LA COUR européenne de Justice a donné raison, le 10 mars dernier à Luxembourg, à la chaîne autrichienne Hartlauer, propriétaire de 155 magasins de photo, d’électronique, d’optique et d’audiométrie, dans l’affaire qui l’opposait aux autorités sanitaires régionales de Vienne et de Basse Autriche (voir le Quotidien du 5 mars). La chaîne se plaignait de n’avoir pu ouvrir deux policliniques dentaires, à Vienne et à Wels, au motif qu’elle n’avait pas pu obtenir l’autorisation préalable des autorités régionales, alors que les lois européennes garantissent la liberté de service et d’installation. Selon le jugement prononcé le 10 mars, la clause autrichienne forçant Hartlauer à demander une autorisation préalable pour ces ouvertures était excessive. En effet, a estimé la Cour, ces autorisations administratives permettent certes de planifier et de mieux répartir les dépenses de santé, comme l’avait d’ailleurs souligné l’avocat général dans un avis rendu cet été, mais, dans ce cas, elles devraient s’appliquer à tous les cabinets dentaires. Or, les dentistes autrichiens libéraux ont, eux, le droit d’ouvrir un cabinet où ils veulent, y compris un cabinet de groupe, sans autorisation préalable.
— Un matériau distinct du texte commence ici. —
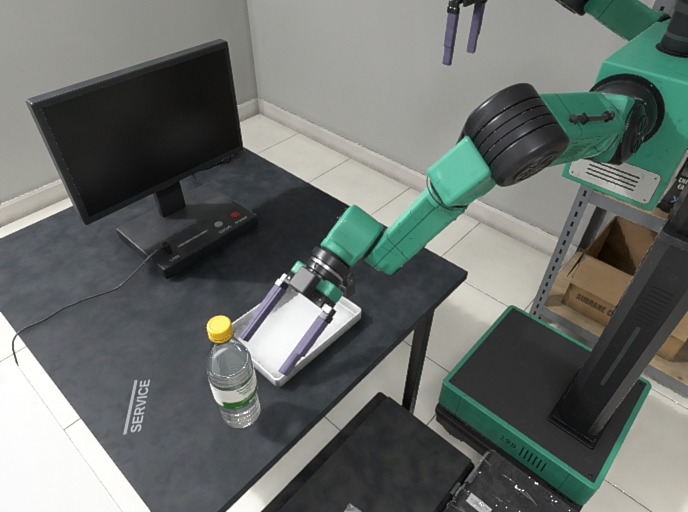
Il n’en reste pas moins que ce jugement peut faire penser que la Cour rebat les cartes dans les affaires un peu comparables opposant la Commission européenne à plusieurs pays en ce qui concerne les lois de répartition des pharmacies, et constitue une petite victoire pour les partisans du libéralisme. Comme l’exprime d’ailleurs Isabelle Adenot au nom de l’Ordre des pharmaciens, il s’agit là d’un résultat « mitigé ». Toutefois, la Cour n’a pas remis en cause le principe des autorisations administratives nationales pour raison de politique de santé, mais plutôt le fait que, si ces autorisations existent, elles doivent concerner l’ensemble d’une profession, et non pas seulement certaines de ses composantes : pour que la loi nationale prime sur la loi européenne, dit la Cour en substance, il aurait fallu que tous les dentistes soient soumis à la même règle. Comme le problème est différent pour les pharmacies, vu que les autorisations et les quotas concernent de manière identique toutes les pharmacies d’officine d’un pays, on peut estimer que le jugement Hartlauer ne déteindra pas sur les autres décisions à venir concernant les pharmacies. Rappelons que le jugement attendu pour ces dernières se présente plutôt favorablement depuis l’avis rendu en décembre par l’avocat général Yves Bot, bien qu’une surprise - comme l’a partiellement montré l’arrêt Hartlauer - reste toujours possible.
Robert Hartlauer, le P-DG de la chaîne, a exprimé sa satisfaction face à ce jugement qui met fin à dix ans de procédures. Toutefois, constatant que, ces dernières années, d’autres groupes commerciaux se sont cassé les dents en tentant de lancer des policliniques dentaires, notamment la chaîne McZahn (soit McDent en allemand) en Allemagne, il a annoncé qu’il renonçait à son projet, les expériences menées à l’étranger ayant montré le peu d’avenir de telles structures.